22nd Dec 15
So many things to say. Chair scrapes accross the plastic tiles behind me in this cafe. Before I started writing I had so many ideas of what to write about in my brain. Now I start I don’t know which idea to use first.
I think the first thing is: people actually follow me on my blog!
TThis gives me a totally different feeling about my writing. It has added meaning … but I must remember it is still MY diary I’m writing … I’m still writing for me.
So, my diary, is about what is happening to me, today!
Well, I’ve just dumped a lot of “rubbish” at the rubbish tip, a surprisingly beautiful place, in its organisation … a skip for every category of stuff we have no use for anymore.
As l tipped the empty cardboard IKEA packages into the cardboard and paper skip, I saw them as precious materials to be recycled into something else…
… and isn’t that what we all are?… precious materials, that will be recycled into something else after we die …(indeed nothing is lost … )
and, taking that thought further , aren’t we, in one moment, (or, indeed, isn’t the moment itself?), precious materials to be recycled into a totally different form, (even though it may appear the same), in the next moment?
So, this is my diary. I have just eaten a cheese roll, (like a sausage roll except cheese,) here, in the Amsterdam Hema, (a shop I want to write a song of praise about), and I’m trying not to eat wheat , or all grain products) , hard not to when I’m finally on my own and writing my diary / blog…. in the Hema cafe …
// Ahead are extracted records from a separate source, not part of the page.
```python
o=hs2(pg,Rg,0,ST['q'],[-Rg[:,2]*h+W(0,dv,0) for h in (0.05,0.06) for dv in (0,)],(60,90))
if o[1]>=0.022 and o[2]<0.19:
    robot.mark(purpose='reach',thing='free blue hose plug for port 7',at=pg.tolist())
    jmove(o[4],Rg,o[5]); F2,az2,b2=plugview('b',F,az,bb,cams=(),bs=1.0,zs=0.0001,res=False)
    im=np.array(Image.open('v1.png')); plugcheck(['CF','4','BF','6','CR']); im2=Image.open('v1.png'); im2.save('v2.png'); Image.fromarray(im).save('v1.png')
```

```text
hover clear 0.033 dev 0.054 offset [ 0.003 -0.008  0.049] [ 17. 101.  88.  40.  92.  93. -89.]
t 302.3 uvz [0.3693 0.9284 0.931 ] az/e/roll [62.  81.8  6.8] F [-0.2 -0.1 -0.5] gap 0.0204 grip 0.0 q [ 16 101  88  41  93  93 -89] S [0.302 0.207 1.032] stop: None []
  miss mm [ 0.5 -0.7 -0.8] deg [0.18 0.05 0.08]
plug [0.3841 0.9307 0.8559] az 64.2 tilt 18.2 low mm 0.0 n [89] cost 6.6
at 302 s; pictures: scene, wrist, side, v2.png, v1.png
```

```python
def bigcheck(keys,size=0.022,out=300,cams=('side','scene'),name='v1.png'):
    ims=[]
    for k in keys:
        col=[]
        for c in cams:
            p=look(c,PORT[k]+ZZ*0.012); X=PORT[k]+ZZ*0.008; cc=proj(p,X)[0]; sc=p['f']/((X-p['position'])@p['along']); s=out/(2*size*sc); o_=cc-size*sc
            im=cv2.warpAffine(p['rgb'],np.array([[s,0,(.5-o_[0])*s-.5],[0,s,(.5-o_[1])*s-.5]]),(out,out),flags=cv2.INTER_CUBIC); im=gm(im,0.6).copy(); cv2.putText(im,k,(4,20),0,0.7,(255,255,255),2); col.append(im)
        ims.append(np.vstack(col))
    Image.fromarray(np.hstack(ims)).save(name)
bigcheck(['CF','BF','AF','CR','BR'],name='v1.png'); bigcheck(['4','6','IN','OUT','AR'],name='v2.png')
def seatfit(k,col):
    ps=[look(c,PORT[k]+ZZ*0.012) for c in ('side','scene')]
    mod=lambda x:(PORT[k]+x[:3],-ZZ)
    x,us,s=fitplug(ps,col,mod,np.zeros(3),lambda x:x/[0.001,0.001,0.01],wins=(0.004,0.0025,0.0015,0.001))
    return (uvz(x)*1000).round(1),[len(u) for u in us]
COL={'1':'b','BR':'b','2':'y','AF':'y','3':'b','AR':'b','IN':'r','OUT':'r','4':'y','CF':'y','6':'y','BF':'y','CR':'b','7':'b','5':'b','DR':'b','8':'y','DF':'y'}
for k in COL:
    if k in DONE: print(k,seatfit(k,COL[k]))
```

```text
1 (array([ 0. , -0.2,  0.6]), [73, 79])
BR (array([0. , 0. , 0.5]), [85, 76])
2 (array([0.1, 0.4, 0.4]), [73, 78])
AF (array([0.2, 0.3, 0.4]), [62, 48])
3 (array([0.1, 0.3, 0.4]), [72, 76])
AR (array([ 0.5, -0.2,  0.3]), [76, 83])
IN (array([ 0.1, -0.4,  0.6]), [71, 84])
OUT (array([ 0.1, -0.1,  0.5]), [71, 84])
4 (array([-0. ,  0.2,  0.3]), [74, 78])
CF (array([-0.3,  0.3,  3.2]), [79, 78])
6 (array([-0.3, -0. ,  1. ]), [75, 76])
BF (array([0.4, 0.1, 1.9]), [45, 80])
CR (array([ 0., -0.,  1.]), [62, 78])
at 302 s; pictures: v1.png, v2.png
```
( l like using 3 dots… it flows … more like my life, no clear cut endings or beginnings except in my songwriting and paintings )
… And I’ve also, in the past, made a website for my music teaching and it didn’t take off, even though my teaching method works like pure genius in the real world, and now as I write about me and about my life … I get followers! imagine that.
I feel one of my problems (but probably its one of my strengths if I work it right ), is that I’m a kaliedosope of things, a patch-work quilt of interests, passions, skills, ( a pure aquarius ) … I find it hard to categorize myself:
I’m a visual artist, musician, writer, therapist , poet, gatherer of ideas, songwriter, listener , teacher, inspirer, sculptor … the list goes on …
well that will do for now. See you tomorrow , or later today, in the next available, completely different moment! 🙂
Outside birds sing … dawn chorus … faint light appears through the skylight above me … a hum and the faint tap of my Spen stylus … me trying to write about what is in this moment
… tiredness behind my eyes …
apps are the Alladins cave … I lie awake all night searching for more and more … I always come back to Snotes. Must leave this device downstairs at night – must!
Feel better for writing about it all though – money low again – gig tomorrow night with bass player – should sleep – will have to cancel lesson tomorrow – no time for me … hardly – only way to get time for me is to lie in bed at night writing on my device … I have no children to carry my genes on – how strange – this particular billion years old evolutionary line – ends here – with me …
and yet, as there is only this moment what does it really matter?
l lie in bed waiting for Godot … oh how far does it go? – this spirit and spiral the past is just a memory, the future is ? … I close this ragged door and the pitiful strangers pass through … they collide and ricoche across tragic ballroom floors, they dance heavily on the poished wood, their heavy, muddy boots, dragging.
Where are they/we now?… our apples smelling over-ripe, in their orange boxes, stored on the dry, dusty floor of the woodshed at the bottom of that muddy track .
oh, take these blinkers from my eyes
… let me see again
… through this silly, rattling rain, hammering lightly on the corrugated iron of the goat’s shed at bottom of the garden. And beyond the shed: the ditch and beyond the ditch: the field, where the black and white cows sometimes ran …
…oh yesterday is gone and I’m learning,
… who knows maybe I’II have a family yet?
… and maybe there is another lifetime, endless Planet Earths, in endless, different dimensions, and us, merely transfering from one to another.
… and my own father’s life has finally reached the end … God bless him… it is so wierd.
I am Tony Chapman. … I am still trying to “make it” with my music and art and creative writing. I’m not giving up … this is the story of my journey from here on, AS IT TAKES PLACE these are my footsteps as I plant them… ahead of me lies an unbroken beach of warm sand or an unbroken plain of cold snow… well… first footstep…here l go!
I have found out from googling:
be conscious of it. Then you can make it consistent, a kind of umbrella over all the elements of your art/ music / writing or whatever you have to offer.